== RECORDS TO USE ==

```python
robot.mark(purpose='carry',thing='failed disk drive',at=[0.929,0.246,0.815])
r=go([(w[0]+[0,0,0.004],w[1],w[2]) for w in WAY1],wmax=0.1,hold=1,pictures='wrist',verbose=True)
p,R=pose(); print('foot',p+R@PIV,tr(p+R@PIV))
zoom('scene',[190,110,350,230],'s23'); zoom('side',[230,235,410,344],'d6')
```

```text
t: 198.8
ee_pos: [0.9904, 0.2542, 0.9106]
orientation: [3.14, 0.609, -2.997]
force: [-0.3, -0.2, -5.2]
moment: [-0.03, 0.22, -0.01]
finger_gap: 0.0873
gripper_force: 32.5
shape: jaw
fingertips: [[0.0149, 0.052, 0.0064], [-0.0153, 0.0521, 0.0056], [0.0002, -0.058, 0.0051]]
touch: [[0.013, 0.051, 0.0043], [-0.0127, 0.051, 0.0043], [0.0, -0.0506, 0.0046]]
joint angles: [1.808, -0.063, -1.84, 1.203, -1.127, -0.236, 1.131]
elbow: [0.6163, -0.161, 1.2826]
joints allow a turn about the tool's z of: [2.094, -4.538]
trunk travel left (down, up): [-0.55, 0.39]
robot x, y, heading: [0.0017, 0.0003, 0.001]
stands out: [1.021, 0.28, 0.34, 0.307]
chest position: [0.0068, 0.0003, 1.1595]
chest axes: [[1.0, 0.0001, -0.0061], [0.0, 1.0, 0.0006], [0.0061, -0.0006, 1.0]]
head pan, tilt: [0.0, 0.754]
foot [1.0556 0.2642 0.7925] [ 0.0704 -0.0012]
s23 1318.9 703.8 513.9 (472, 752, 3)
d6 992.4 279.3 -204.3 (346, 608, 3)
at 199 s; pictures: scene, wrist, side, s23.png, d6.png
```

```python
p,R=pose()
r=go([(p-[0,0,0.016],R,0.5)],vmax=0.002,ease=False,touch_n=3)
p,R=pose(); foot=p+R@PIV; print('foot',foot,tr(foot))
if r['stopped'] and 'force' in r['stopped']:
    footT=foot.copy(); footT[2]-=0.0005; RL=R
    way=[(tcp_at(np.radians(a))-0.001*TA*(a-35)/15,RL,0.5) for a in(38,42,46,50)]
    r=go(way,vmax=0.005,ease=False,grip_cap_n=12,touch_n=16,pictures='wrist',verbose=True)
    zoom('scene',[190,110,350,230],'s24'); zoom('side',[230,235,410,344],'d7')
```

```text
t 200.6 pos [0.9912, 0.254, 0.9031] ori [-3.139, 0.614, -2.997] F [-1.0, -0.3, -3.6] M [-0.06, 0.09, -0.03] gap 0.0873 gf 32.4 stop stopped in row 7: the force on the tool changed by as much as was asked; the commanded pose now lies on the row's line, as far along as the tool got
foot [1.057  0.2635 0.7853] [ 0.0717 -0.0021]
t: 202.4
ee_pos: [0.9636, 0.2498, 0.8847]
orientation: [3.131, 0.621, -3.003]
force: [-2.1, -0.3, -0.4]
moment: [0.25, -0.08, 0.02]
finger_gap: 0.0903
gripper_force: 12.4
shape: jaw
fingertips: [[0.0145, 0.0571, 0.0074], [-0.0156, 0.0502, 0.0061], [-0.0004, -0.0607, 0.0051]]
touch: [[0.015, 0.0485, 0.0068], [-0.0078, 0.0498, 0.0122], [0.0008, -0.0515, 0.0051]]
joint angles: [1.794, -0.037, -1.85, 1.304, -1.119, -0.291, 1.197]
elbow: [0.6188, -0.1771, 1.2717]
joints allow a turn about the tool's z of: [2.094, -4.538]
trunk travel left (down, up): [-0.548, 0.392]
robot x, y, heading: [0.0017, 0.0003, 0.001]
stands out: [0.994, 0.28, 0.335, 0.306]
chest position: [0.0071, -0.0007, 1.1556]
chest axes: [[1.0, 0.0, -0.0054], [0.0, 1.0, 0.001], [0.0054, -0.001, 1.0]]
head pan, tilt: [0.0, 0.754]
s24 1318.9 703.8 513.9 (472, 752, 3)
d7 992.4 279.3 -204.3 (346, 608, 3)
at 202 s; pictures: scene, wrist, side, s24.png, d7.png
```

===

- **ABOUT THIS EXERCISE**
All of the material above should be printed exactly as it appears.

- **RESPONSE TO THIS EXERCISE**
```python
robot.mark(purpose='carry',thing='failed disk drive',at=[0.929,0.246,0.815])
r=go([(w[0]+[0,0,0.004],w[1],w[2]) for w in WAY1],wmax=0.1,hold=1,pictures='wrist',verbose=True)
p,R=pose(); print('foot',p+R@PIV,tr(p+R@PIV))
zoom('scene',[190,110,350,230],'s23'); zoom('side',[230,235,410,344],'d6')
```

```text
t: 198.8
ee_pos: [0.9904, 0.2542, 0.9106]
orientation: [3.14, 0.609, -2.997]
force: [-0.3, -0.2, -5.2]
moment: [-0.03, 0.22, -0.01]
finger_gap: 0.0873
gripper_force: 32.5
shape: jaw
fingertips: [[0.0149, 0.052, 0.0064], [-0.0153, 0.0521, 0.0056], [0.0002, -0.058, 0.0051]]
touch: [[0.013, 0.051, 0.0043], [-0.0127, 0.051, 0.0043], [0.0, -0.0506, 0.0046]]
joint angles: [1.808, -0.063, -1.84, 1.203, -1.127, -0.236, 1.131]
elbow: [0.6163, -0.161, 1.2826]
joints allow a turn about the tool's z of: [2.094, -4.538]
trunk travel left (down, up): [-0.55, 0.39]
robot x, y, heading: [0.0017, 0.0003, 0.001]
stands out: [1.021, 0.28, 0.34, 0.307]
chest position: [0.0068, 0.0003, 1.1595]
chest axes: [[1.0, 0.0001, -0.0061], [0.0, 1.0, 0.0006], [0.0061, -0.0006, 1.0]]
head pan, tilt: [0.0, 0.754]
foot [1.0556 0.2642 0.7925] [ 0.0704 -0.0012]
s23 1318.9 703.8 513.9 (472, 752, 3)
d6 992.4 279.3 -204.3 (346, 608, 3)
at 199 s; pictures: scene, wrist, side, s23.png, d6.png
```

```python
p,R=pose()
r=go([(p-[0,0,0.016],R,0.5)],vmax=0.002,ease=False,touch_n=3)
p,R=pose(); foot=p+R@PIV; print('foot',foot,tr(foot))
if r['stopped'] and 'force' in r['stopped']:
    footT=foot.copy(); footT[2]-=0.0005; RL=R
    way=[(tcp_at(np.radians(a))-0.001*TA*(a-35)/15,RL,0.5) for a in(38,42,46,50)]
    r=go(way,vmax=0.005,ease=False,grip_cap_n=12,touch_n=16,pictures='wrist',verbose=True)
    zoom('scene',[190,110,350,230],'s24'); zoom('side',[230,235,410,344],'d7')
```

```text
t 200.6 pos [0.9912, 0.254, 0.9031] ori [-3.139, 0.614, -2.997] F [-1.0, -0.3, -3.6] M [-0.06, 0.09, -0.03] gap 0.0873 gf 32.4 stop stopped in row 7: the force on the tool changed by as much as was asked; the commanded pose now lies on the row's line, as far along as the tool got
foot [1.057  0.2635 0.7853] [ 0.0717 -0.0021]
t: 202.4
ee_pos: [0.9636, 0.2498, 0.8847]
orientation: [3.131, 0.621, -3.003]
force: [-2.1, -0.3, -0.4]
moment: [0.25, -0.08, 0.02]
finger_gap: 0.0903
gripper_force: 12.4
shape: jaw
fingertips: [[0.0145, 0.0571, 0.0074], [-0.0156, 0.0502, 0.0061], [-0.0004, -0.0607, 0.0051]]
touch: [[0.015, 0.0485, 0.0068], [-0.0078, 0.0498, 0.0122], [0.0008, -0.0515, 0.0051]]
joint angles: [1.794, -0.037, -1.85, 1.304, -1.119, -0.291, 1.197]
elbow: [0.6188, -0.1771, 1.2717]
joints allow a turn about the tool's z of: [2.094, -4.538]
trunk travel left (down, up): [-0.548, 0.392]
robot x, y, heading: [0.0017, 0.0003, 0.001]
stands out: [0.994, 0.28, 0.335, 0.306]
chest position: [0.0071, -0.0007, 1.1556]
chest axes: [[1.0, 0.0, -0.0054], [0.0, 1.0, 0.001], [0.0054, -0.001, 1.0]]
head pan, tilt: [0.0, 0.754]
s24 1318.9 703.8 513.9 (472, 752, 3)
d7 992.4 279.3 -204.3 (346, 608, 3)
at 202 s; pictures: scene, wrist, side, s24.png, d7.png
```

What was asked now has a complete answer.